Raymond John McKeeve, formerly a partner with City firm Jones Day, has admitted sending instructions to his clients’ IT manager to ‘burn it’ within minutes of being notified that an order for search of premises had been made against those clients.

In the High Court last year, Mr Justice Marcus Smith refused permission to Ocado to apply to commit McKeeve for contempt of court. Following a challenge in the Court of Appeal, Lord Justice Davis said in Ocado Group PLC & Anr v McKeeve, that decision was ‘plainly wrong’.

The appeal judge added: ‘Such a conclusion would seem to set at a premium, where litigation is under way, the deliberate and irretrievable destruction of documents so that it is then asserted that no one can say for sure what they contained. No court can or should readily countenance that.'

The court heard that McKeeve was a friend and legal adviser to Jonathan Faiman, one of the Ocado founders and owner of a startup company called Project Today.
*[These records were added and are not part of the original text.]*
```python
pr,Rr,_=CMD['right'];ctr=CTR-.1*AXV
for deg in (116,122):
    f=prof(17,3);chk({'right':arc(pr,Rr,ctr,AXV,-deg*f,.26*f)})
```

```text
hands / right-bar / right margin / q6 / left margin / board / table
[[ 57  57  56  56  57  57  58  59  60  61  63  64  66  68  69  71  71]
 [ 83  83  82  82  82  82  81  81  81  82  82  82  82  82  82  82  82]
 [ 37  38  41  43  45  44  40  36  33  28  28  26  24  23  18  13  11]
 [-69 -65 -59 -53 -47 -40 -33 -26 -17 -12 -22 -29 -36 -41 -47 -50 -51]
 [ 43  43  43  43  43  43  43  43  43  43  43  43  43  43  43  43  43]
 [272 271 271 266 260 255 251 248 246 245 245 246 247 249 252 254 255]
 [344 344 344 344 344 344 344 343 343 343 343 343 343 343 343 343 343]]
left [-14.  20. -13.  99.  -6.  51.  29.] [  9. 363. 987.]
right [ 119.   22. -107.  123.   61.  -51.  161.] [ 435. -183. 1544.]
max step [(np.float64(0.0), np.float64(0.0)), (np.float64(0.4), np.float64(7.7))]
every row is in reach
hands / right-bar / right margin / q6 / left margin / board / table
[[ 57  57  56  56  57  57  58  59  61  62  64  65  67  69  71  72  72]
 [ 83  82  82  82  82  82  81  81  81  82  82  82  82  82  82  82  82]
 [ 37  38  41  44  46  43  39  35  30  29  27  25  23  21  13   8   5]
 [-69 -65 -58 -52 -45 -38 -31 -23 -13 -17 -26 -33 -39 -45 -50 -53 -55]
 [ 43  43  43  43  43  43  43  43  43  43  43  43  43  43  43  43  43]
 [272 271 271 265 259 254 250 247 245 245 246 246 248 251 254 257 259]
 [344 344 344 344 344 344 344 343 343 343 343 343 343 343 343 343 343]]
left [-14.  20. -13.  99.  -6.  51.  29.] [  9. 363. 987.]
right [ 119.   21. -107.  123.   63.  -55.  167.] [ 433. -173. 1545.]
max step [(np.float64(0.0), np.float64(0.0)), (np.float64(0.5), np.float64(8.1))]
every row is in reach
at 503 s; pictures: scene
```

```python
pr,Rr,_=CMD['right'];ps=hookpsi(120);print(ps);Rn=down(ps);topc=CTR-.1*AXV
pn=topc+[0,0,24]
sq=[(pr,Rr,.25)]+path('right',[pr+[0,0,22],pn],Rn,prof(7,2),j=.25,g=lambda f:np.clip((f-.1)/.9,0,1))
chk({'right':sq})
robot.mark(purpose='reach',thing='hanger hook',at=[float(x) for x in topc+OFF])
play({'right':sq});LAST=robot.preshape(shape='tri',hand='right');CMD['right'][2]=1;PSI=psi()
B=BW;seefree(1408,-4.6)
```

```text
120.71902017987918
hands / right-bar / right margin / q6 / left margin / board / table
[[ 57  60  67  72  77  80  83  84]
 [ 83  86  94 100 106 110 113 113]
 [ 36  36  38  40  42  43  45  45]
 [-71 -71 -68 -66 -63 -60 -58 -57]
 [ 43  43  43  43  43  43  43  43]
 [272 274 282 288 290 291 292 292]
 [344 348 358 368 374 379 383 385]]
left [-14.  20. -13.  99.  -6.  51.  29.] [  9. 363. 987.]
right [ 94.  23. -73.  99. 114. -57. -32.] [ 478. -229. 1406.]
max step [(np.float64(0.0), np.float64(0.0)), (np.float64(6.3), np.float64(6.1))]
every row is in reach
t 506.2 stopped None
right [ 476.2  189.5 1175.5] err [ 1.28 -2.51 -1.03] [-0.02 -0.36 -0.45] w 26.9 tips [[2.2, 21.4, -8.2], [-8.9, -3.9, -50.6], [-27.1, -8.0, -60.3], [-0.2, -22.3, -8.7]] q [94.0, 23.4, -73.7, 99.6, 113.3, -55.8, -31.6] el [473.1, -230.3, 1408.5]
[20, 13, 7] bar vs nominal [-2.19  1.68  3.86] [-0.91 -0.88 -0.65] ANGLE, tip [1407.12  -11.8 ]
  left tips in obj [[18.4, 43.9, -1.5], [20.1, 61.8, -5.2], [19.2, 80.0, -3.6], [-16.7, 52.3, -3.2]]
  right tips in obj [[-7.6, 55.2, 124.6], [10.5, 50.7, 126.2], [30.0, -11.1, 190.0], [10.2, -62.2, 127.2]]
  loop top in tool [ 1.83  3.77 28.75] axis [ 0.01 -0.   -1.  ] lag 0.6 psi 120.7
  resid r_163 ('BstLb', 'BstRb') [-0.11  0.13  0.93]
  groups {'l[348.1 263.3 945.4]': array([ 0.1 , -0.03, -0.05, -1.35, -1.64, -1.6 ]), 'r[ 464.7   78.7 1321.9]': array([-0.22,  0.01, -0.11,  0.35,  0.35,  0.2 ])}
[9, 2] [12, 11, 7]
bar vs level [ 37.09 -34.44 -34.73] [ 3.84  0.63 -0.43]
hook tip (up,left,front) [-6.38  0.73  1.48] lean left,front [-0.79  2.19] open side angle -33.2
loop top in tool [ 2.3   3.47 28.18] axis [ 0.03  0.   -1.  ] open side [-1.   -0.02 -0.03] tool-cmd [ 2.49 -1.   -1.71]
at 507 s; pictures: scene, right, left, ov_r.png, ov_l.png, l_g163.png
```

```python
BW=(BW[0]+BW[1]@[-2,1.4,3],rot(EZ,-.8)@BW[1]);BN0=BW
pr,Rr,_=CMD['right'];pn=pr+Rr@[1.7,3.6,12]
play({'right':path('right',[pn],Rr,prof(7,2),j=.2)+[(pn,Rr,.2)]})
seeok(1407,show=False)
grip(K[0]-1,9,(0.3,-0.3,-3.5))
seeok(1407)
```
Ocado commenced proceedings against various parties including Faiman, alleging that confidential information had been misappropriated and could be destroyed unless prohibited by court order.

The search order was executed in 2019 and it was accepted that McKeeve used a private messaging system called 3CX to contact the IT manager, who contends he was instructed to ‘burn all’. The solicitor said he wanted to get rid of the messaging system, most of which contained material not relevant to the underlying case, because of references to his wife, the former Brexit Party MEP Belinda de Lucy.

Ocado, described in the appeal judgment as ‘very aggrieved’, raised seven grounds of appeal, including that the judge failed to consider whether the application was in the public interest.

Davis LJ said the judge failed to properly apply the requisite test and placed an unreasonable requirement on what Ocado needed to show.

He added: ‘The obvious inference, in the absence of any explanation, was that the "burn" instruction, given at a time when it was known that Ocado had started proceedings against Mr McKeeve’s clients, was that destruction of (at least) the 3CX app was intended in order to prevent Ocado studying it for the purposes of its case: an intent to thwart the due administration of justice, in other words.

Permission was granted to make the committal application, and this matter was adjourned to the trial judge. Marcus Smith J, it was ruled, should not hear the trial and committal application.